Der Berg kreißte und gebar eine Maus – das mag manch Beobachterin oder Beobachter kürzlich bei der Vorstellung der Pläne zur Wehrpflicht durch Verteidigungsminister Boris Pistorius gedacht haben. Nicht wenige glaubten, der Minister würde eine der grundlegendsten Wehrreformen seit Jahren präsentieren: Eine Rückkehr zu einer, wenn auch erneuerten, Wehrpflicht. Stattdessen verkündete er lediglich den Plan, allen jungen Männern ein Schreiben der Bundeswehr zukommen zu lassen, in dem gefragt wird, ob Interesse an einem Wehrdienst bestünde oder nicht. Die Beantwortung dieses Schreiben soll verpflichtend sein. Donnerwetter!
Auf den ersten Blick fragt man sich, was all die gewaltige, kontroverse Debatte vorab sollte, wenn so wenig präsentiert wurde – zumal von dem Minister, der das Aussetzen der Wehrpflicht als Fehler bezeichnete und der m.E. viel zu viel über Wehrpflicht und Kriegstüchtigkeit spricht. Darum werbe ich für einen zweiten Blick auf die politische Großlage. Nächstes Jahr wird ein neuer Bundestag gewählt. In diesen Kontext sollte die Debatte rund um die Wehrpflicht eingeordnet werden.
Künftige Regierungskoalitionen brauchen neben machtpolitischen Erwägungen Ideen und Projekte, hinter denen sich Parteien versammeln und vereinen lassen. Mit einer Rückkehr zu einer wie auch immer konkret gestalteten Wehrpflicht dürften Minister Pistorius und mit ihm relevante Teile der SPD ein Projekt gefunden haben, das Grünen und FDP nicht schmeckt – ganz im Gegensatz zur Union. Die CDU wirbt seit Monaten vehement für eine Wehrpflicht, einen entsprechenden Beschluss hat deren Parteitag mit überwältigender Mehrheit jüngst gefasst. Die CSU sekundiert bei jeder Gelegenheit. Längst vergessen scheint, dass es die Union und deren Verteidigungsminister zu Guttenberg und de Maizière waren, die im Jahr 2011 für eine Aussetzung der Wehrpflicht sorgten.

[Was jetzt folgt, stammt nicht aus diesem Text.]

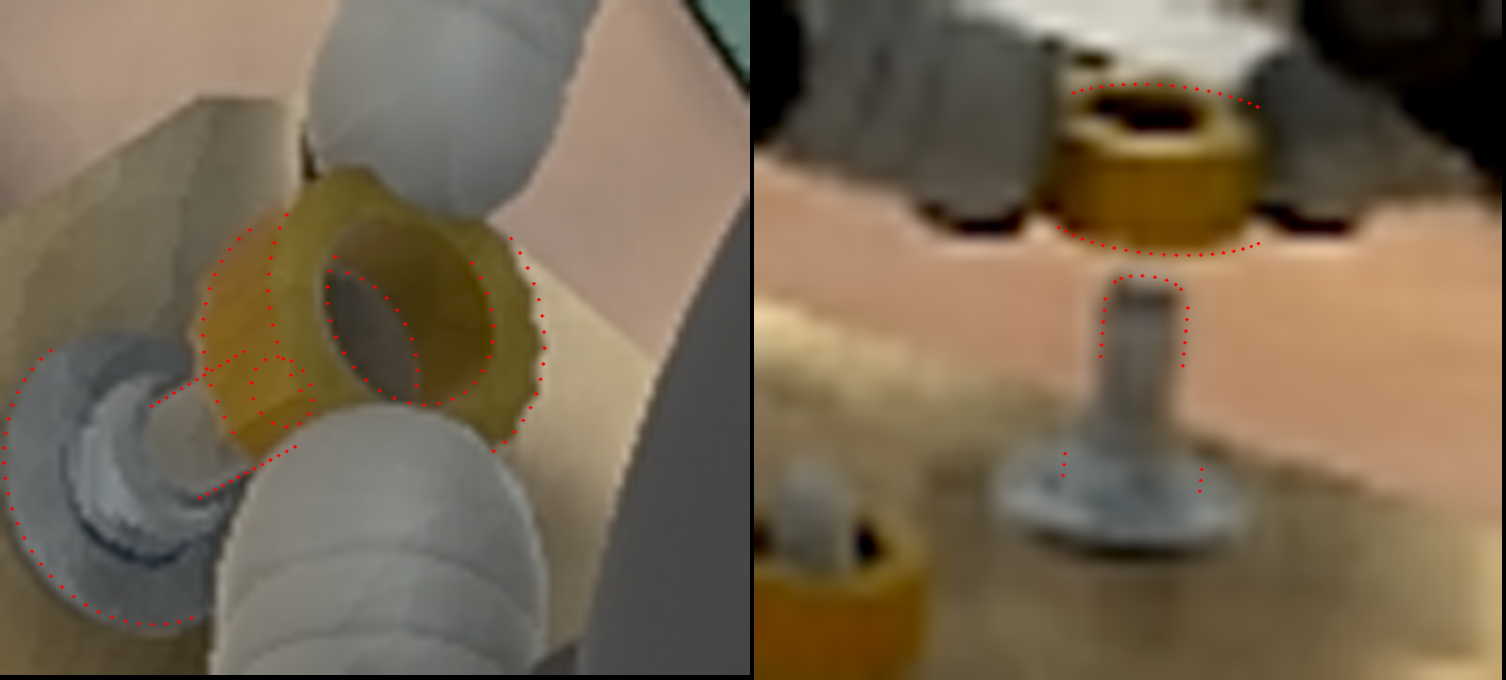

Natürlich ist nicht völlig auszuschließen, dass auch FDP und Grüne sich beim Thema Wehrpflicht bewegen, aber klar wäre auch, dass es dann Berge zu versetzen gelte – vor allem in der eigenen Anhängerschaft. Im Gegensatz zur Union. Umso besser versteht man, warum Verteidigungsminister Boris Pistorius kürzlich nicht mehr präsentieren konnte als das, was auf den ersten Blick ausschließlich ein staatlich finanzierter Werbebrief der Bundeswehr an alle jungen Männer ist. Mehr war und ist aktuell mit den Koalitionspartnern FDP und Grünen nicht zu machen. Es braucht keine große Fantasie, um zu verstehen, dass einer wie Boris Pistorius gern mehr wollte und will. Eine richtige, „moderne“ Wehrpflicht. Die allerdings würde er am schnellsten und so weitgehend wie möglich mit der Union bekommen.

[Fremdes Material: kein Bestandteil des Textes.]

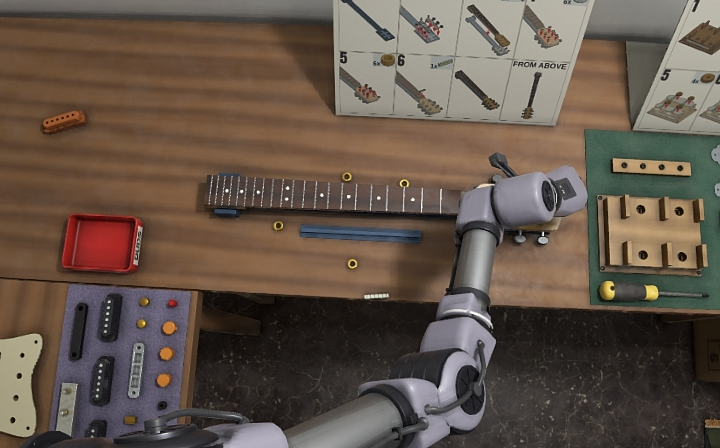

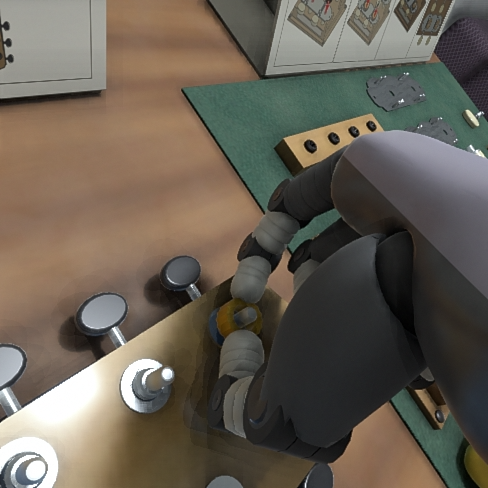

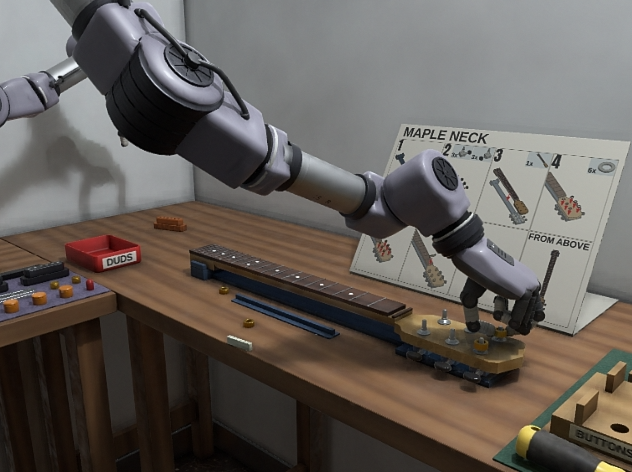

So klein das jetzige Reförmchen auch war, es kann als der Einstieg in eine neue Wehrpflicht gelesen werden, und taktisch als Element eines möglichen Einstiegs in eine schwarz-rote Koalition. Was mit Grünen und FDP sicher ein Zankapfel wäre, ist mit Blick auf die Union ungleich leichter. Ein gemeinsames Thema, ein gemeinsames Projekt – eines, das zwar auch in der SPD nicht unumstritten ist, aber das mit Sicherheit nicht der Grund sein dürfte, um eine Koalitionsmöglichkeit liegen zu lassen. Zumal in diesen auch für die SPD schweren Zeiten.
Eine Koalition mit der CDU ohne Wehrpflicht einzugehen, erscheint in diesen außenpolitisch aufgeladenen Zeiten nahezu unmöglich. Genauso wie eine Chance der Ampelparteien auf eine gemeinsame neue Regierungsbildung. Irgendjemand wird sich bei diesem Thema bewegen müssen. Boris Pistorius hat ein deutliches Zeichen gesetzt – vielleicht auch für sich selbst. Bundeskanzler Olaf Scholz gilt nicht als Fan einer Wehrpflicht, Pistorius nicht als Befürworter einer eigenen Kanzler-Kandidatur. Ein SPD-Verteidigungsminister in der nächsten Regierung ist wahrscheinlicher als ein SPD-Kanzler. Insbesondere einer, der so vehement für eine Wehrpflicht wirbt und arbeitet.